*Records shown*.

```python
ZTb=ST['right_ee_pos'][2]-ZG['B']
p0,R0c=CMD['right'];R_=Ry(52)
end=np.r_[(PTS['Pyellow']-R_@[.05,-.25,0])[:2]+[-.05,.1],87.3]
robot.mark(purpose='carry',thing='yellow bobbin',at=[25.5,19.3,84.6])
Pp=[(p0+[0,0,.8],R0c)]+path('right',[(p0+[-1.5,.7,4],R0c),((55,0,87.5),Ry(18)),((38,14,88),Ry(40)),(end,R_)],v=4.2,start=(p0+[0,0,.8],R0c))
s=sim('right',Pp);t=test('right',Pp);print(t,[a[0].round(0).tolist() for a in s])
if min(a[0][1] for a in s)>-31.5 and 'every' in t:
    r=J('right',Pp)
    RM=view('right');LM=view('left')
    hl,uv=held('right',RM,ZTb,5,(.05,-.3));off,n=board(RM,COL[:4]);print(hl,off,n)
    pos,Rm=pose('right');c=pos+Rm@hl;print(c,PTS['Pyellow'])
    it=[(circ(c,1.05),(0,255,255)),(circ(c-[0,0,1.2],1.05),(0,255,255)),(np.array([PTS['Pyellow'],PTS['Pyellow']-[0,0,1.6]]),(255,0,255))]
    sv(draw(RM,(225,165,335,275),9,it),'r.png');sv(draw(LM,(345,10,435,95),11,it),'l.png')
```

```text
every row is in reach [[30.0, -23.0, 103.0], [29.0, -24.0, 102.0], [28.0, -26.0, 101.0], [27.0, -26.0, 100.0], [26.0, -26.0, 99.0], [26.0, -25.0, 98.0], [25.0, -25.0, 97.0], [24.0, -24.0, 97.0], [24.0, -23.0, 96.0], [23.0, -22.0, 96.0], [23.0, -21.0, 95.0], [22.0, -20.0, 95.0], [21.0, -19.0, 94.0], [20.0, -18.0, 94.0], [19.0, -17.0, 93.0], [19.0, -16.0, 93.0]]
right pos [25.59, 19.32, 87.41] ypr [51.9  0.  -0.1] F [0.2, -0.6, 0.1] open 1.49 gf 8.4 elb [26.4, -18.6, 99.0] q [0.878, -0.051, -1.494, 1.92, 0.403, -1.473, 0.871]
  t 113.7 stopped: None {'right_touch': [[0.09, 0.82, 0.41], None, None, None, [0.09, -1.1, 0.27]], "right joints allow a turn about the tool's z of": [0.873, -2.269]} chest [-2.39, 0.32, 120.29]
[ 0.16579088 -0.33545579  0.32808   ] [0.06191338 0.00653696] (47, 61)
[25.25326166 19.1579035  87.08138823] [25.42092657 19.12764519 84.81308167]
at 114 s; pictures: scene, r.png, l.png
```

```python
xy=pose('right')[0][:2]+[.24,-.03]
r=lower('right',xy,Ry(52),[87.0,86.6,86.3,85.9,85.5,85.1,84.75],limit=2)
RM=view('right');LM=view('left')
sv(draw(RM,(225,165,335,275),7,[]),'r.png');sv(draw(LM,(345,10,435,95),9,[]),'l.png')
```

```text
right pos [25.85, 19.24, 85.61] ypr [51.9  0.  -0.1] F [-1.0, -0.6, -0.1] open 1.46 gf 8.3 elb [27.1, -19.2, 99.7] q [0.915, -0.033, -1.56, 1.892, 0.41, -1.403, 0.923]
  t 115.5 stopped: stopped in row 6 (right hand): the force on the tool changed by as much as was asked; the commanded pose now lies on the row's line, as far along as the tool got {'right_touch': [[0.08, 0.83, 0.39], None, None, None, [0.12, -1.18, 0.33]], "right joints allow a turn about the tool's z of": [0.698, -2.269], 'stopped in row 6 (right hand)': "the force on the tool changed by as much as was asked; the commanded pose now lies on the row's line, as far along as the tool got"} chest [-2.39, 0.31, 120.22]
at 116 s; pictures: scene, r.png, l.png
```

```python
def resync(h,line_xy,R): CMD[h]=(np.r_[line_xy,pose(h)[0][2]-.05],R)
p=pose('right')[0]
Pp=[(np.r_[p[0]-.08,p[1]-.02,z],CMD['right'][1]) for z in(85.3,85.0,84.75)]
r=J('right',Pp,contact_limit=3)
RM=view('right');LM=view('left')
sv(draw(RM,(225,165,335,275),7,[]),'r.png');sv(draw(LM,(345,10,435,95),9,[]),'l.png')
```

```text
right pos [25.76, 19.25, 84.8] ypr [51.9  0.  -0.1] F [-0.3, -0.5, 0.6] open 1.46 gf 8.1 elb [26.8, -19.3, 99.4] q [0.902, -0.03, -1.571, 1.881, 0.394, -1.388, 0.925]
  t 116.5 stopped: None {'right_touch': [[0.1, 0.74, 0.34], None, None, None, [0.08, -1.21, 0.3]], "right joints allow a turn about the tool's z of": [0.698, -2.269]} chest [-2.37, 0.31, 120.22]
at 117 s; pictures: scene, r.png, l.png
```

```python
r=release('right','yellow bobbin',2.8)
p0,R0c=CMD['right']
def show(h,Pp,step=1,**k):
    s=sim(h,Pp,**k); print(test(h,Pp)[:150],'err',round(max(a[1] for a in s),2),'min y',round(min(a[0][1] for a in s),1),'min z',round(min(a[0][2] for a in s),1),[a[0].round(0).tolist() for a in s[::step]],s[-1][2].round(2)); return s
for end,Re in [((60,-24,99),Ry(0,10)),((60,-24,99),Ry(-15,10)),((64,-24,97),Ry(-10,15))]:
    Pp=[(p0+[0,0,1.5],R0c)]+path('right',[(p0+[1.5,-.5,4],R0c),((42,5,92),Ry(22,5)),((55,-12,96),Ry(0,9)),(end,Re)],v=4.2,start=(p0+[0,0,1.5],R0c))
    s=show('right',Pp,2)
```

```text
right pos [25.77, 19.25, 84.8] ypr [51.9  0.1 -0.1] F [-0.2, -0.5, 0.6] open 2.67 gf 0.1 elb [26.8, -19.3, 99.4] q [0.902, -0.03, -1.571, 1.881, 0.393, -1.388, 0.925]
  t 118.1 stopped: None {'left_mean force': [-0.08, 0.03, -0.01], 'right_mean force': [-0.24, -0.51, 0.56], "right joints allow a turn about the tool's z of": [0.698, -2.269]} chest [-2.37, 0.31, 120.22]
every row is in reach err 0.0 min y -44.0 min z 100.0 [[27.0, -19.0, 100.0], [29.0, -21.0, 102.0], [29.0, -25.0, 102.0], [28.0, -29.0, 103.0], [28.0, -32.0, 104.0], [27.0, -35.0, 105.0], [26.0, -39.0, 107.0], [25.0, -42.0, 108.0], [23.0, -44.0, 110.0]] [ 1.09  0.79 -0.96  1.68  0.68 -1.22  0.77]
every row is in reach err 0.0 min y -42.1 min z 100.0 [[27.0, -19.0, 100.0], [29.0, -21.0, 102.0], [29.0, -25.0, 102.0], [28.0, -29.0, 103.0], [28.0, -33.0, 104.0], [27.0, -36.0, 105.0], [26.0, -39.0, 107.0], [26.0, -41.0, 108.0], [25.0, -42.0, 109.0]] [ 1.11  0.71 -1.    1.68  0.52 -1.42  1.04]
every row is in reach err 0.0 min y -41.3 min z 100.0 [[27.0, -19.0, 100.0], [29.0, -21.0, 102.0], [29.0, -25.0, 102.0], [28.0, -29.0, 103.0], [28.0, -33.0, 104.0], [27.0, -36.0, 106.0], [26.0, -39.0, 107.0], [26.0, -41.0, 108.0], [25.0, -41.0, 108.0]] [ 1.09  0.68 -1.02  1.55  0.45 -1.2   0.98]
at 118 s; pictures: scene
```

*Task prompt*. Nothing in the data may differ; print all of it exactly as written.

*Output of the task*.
```python
ZTb=ST['right_ee_pos'][2]-ZG['B']
p0,R0c=CMD['right'];R_=Ry(52)
end=np.r_[(PTS['Pyellow']-R_@[.05,-.25,0])[:2]+[-.05,.1],87.3]
robot.mark(purpose='carry',thing='yellow bobbin',at=[25.5,19.3,84.6])
Pp=[(p0+[0,0,.8],R0c)]+path('right',[(p0+[-1.5,.7,4],R0c),((55,0,87.5),Ry(18)),((38,14,88),Ry(40)),(end,R_)],v=4.2,start=(p0+[0,0,.8],R0c))
s=sim('right',Pp);t=test('right',Pp);print(t,[a[0].round(0).tolist() for a in s])
if min(a[0][1] for a in s)>-31.5 and 'every' in t:
    r=J('right',Pp)
    RM=view('right');LM=view('left')
    hl,uv=held('right',RM,ZTb,5,(.05,-.3));off,n=board(RM,COL[:4]);print(hl,off,n)
    pos,Rm=pose('right');c=pos+Rm@hl;print(c,PTS['Pyellow'])
    it=[(circ(c,1.05),(0,255,255)),(circ(c-[0,0,1.2],1.05),(0,255,255)),(np.array([PTS['Pyellow'],PTS['Pyellow']-[0,0,1.6]]),(255,0,255))]
    sv(draw(RM,(225,165,335,275),9,it),'r.png');sv(draw(LM,(345,10,435,95),11,it),'l.png')
```

```text
every row is in reach [[30.0, -23.0, 103.0], [29.0, -24.0, 102.0], [28.0, -26.0, 101.0], [27.0, -26.0, 100.0], [26.0, -26.0, 99.0], [26.0, -25.0, 98.0], [25.0, -25.0, 97.0], [24.0, -24.0, 97.0], [24.0, -23.0, 96.0], [23.0, -22.0, 96.0], [23.0, -21.0, 95.0], [22.0, -20.0, 95.0], [21.0, -19.0, 94.0], [20.0, -18.0, 94.0], [19.0, -17.0, 93.0], [19.0, -16.0, 93.0]]
right pos [25.59, 19.32, 87.41] ypr [51.9  0.  -0.1] F [0.2, -0.6, 0.1] open 1.49 gf 8.4 elb [26.4, -18.6, 99.0] q [0.878, -0.051, -1.494, 1.92, 0.403, -1.473, 0.871]
  t 113.7 stopped: None {'right_touch': [[0.09, 0.82, 0.41], None, None, None, [0.09, -1.1, 0.27]], "right joints allow a turn about the tool's z of": [0.873, -2.269]} chest [-2.39, 0.32, 120.29]
[ 0.16579088 -0.33545579  0.32808   ] [0.06191338 0.00653696] (47, 61)
[25.25326166 19.1579035  87.08138823] [25.42092657 19.12764519 84.81308167]
at 114 s; pictures: scene, r.png, l.png
```

```python
xy=pose('right')[0][:2]+[.24,-.03]
r=lower('right',xy,Ry(52),[87.0,86.6,86.3,85.9,85.5,85.1,84.75],limit=2)
RM=view('right');LM=view('left')
sv(draw(RM,(225,165,335,275),7,[]),'r.png');sv(draw(LM,(345,10,435,95),9,[]),'l.png')
```

```text
right pos [25.85, 19.24, 85.61] ypr [51.9  0.  -0.1] F [-1.0, -0.6, -0.1] open 1.46 gf 8.3 elb [27.1, -19.2, 99.7] q [0.915, -0.033, -1.56, 1.892, 0.41, -1.403, 0.923]
  t 115.5 stopped: stopped in row 6 (right hand): the force on the tool changed by as much as was asked; the commanded pose now lies on the row's line, as far along as the tool got {'right_touch': [[0.08, 0.83, 0.39], None, None, None, [0.12, -1.18, 0.33]], "right joints allow a turn about the tool's z of": [0.698, -2.269], 'stopped in row 6 (right hand)': "the force on the tool changed by as much as was asked; the commanded pose now lies on the row's line, as far along as the tool got"} chest [-2.39, 0.31, 120.22]
at 116 s; pictures: scene, r.png, l.png
```

```python
def resync(h,line_xy,R): CMD[h]=(np.r_[line_xy,pose(h)[0][2]-.05],R)
p=pose('right')[0]
Pp=[(np.r_[p[0]-.08,p[1]-.02,z],CMD['right'][1]) for z in(85.3,85.0,84.75)]
r=J('right',Pp,contact_limit=3)
RM=view('right');LM=view('left')
sv(draw(RM,(225,165,335,275),7,[]),'r.png');sv(draw(LM,(345,10,435,95),9,[]),'l.png')
```

```text
right pos [25.76, 19.25, 84.8] ypr [51.9  0.  -0.1] F [-0.3, -0.5, 0.6] open 1.46 gf 8.1 elb [26.8, -19.3, 99.4] q [0.902, -0.03, -1.571, 1.881, 0.394, -1.388, 0.925]
  t 116.5 stopped: None {'right_touch': [[0.1, 0.74, 0.34], None, None, None, [0.08, -1.21, 0.3]], "right joints allow a turn about the tool's z of": [0.698, -2.269]} chest [-2.37, 0.31, 120.22]
at 117 s; pictures: scene, r.png, l.png
```

```python
r=release('right','yellow bobbin',2.8)
p0,R0c=CMD['right']
def show(h,Pp,step=1,**k):
    s=sim(h,Pp,**k); print(test(h,Pp)[:150],'err',round(max(a[1] for a in s),2),'min y',round(min(a[0][1] for a in s),1),'min z',round(min(a[0][2] for a in s),1),[a[0].round(0).tolist() for a in s[::step]],s[-1][2].round(2)); return s
for end,Re in [((60,-24,99),Ry(0,10)),((60,-24,99),Ry(-15,10)),((64,-24,97),Ry(-10,15))]:
    Pp=[(p0+[0,0,1.5],R0c)]+path('right',[(p0+[1.5,-.5,4],R0c),((42,5,92),Ry(22,5)),((55,-12,96),Ry(0,9)),(end,Re)],v=4.2,start=(p0+[0,0,1.5],R0c))
    s=show('right',Pp,2)
```

```text
right pos [25.77, 19.25, 84.8] ypr [51.9  0.1 -0.1] F [-0.2, -0.5, 0.6] open 2.67 gf 0.1 elb [26.8, -19.3, 99.4] q [0.902, -0.03, -1.571, 1.881, 0.393, -1.388, 0.925]
  t 118.1 stopped: None {'left_mean force': [-0.08, 0.03, -0.01], 'right_mean force': [-0.24, -0.51, 0.56], "right joints allow a turn about the tool's z of": [0.698, -2.269]} chest [-2.37, 0.31, 120.22]
every row is in reach err 0.0 min y -44.0 min z 100.0 [[27.0, -19.0, 100.0], [29.0, -21.0, 102.0], [29.0, -25.0, 102.0], [28.0, -29.0, 103.0], [28.0, -32.0, 104.0], [27.0, -35.0, 105.0], [26.0, -39.0, 107.0], [25.0, -42.0, 108.0], [23.0, -44.0, 110.0]] [ 1.09  0.79 -0.96  1.68  0.68 -1.22  0.77]
every row is in reach err 0.0 min y -42.1 min z 100.0 [[27.0, -19.0, 100.0], [29.0, -21.0, 102.0], [29.0, -25.0, 102.0], [28.0, -29.0, 103.0], [28.0, -33.0, 104.0], [27.0, -36.0, 105.0], [26.0, -39.0, 107.0], [26.0, -41.0, 108.0], [25.0, -42.0, 109.0]] [ 1.11  0.71 -1.    1.68  0.52 -1.42  1.04]
every row is in reach err 0.0 min y -41.3 min z 100.0 [[27.0, -19.0, 100.0], [29.0, -21.0, 102.0], [29.0, -25.0, 102.0], [28.0, -29.0, 103.0], [28.0, -33.0, 104.0], [27.0, -36.0, 106.0], [26.0, -39.0, 107.0], [26.0, -41.0, 108.0], [25.0, -41.0, 108.0]] [ 1.09  0.68 -1.02  1.55  0.45 -1.2   0.98]
at 118 s; pictures: scene
```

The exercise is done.